Maragall, primer año
El Gobierno de izquierdas en la Generalitat catalana cumple un año marcado por un aterrizaje inestable y por una permanente fragilidad ocasionada por crisis sucesivas de distinta talla: desde la reunión de Carod en Perpiñán con dirigentes de ETA y su posterior salida del Gobierno hasta las cacofonías sobre el apoyo a Madrid 2012. Para gobernar hay que durar, algo que muchos ponían en duda antes incluso de que se formara el Gobierno. Pues bien, ya ha cumplido un año.
El presidente Maragall, pese a su adscripción socialista, ha jugado en el tablero simbólico del nacionalismo con la intención de bloquear los movimientos de la oposición de CiU. Con este papel, de dificil digestión fuera de Cataluña y dentro del propio PSOE, trata de apoderarse del centro político, entre el independentismo y el inmovilismo de cuño centralista. Pero esta sobredosis simbólica puede terminar regalando el control de la agenda a los nacionalismos enfrentados.
Maragall ha sobrecargado el debate, presuntamente para conseguir que tengan cabida todos los temas que considera de interés. El coste ha sido a veces el de difuminar las prioridades entre meros gestos y asuntos de calado como la reforma estatutaria. El balance del año es desigual: hay incumplimientos (igualdad de género, programa legislativo) y también relanzamiento de proyectos encallados (el Museo Nacional de Arte Catalán o la Feria del Libro de Guadalajara).
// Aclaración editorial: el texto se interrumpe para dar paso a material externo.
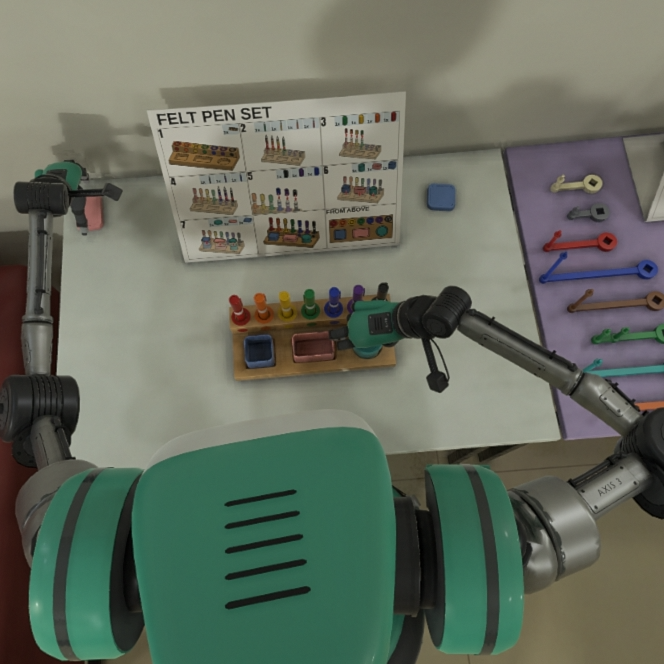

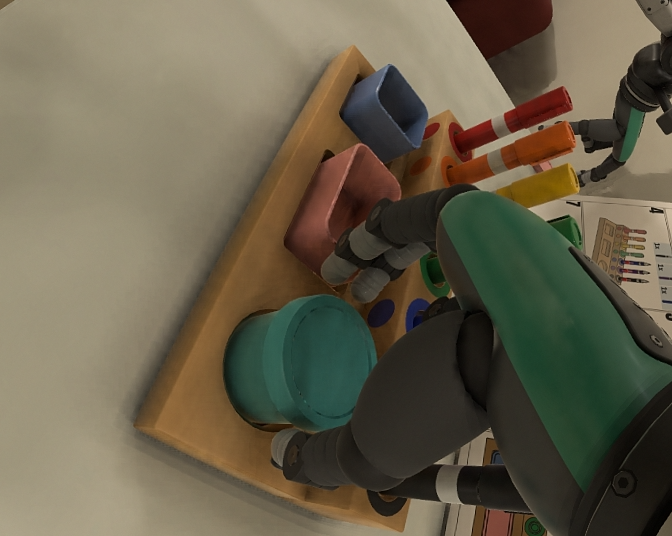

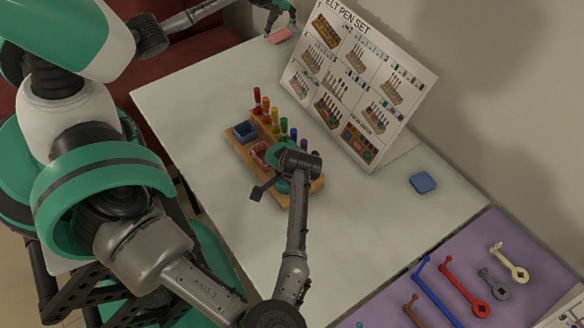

La alternancia ha redundado en más limpieza administrativa y mayor transparencia. Y ha sido positiva, aunque incómoda, para la gobernabilidad del nuevo Ejecutivo de Zapatero y para la reforma institucional: desde la participación autonómica en la UE al lanzamiento de un modelo de revisión estatutaria alternativo al plan Ibarretxe, a través de la senda constitucional. Las cuestiones simbólico-identitarias han dominado la escena política durante este primer año y han oscurecido algunas mejoras en la gestión presupuestaria o apuestas sociales como la regeneración de los barrios marginados.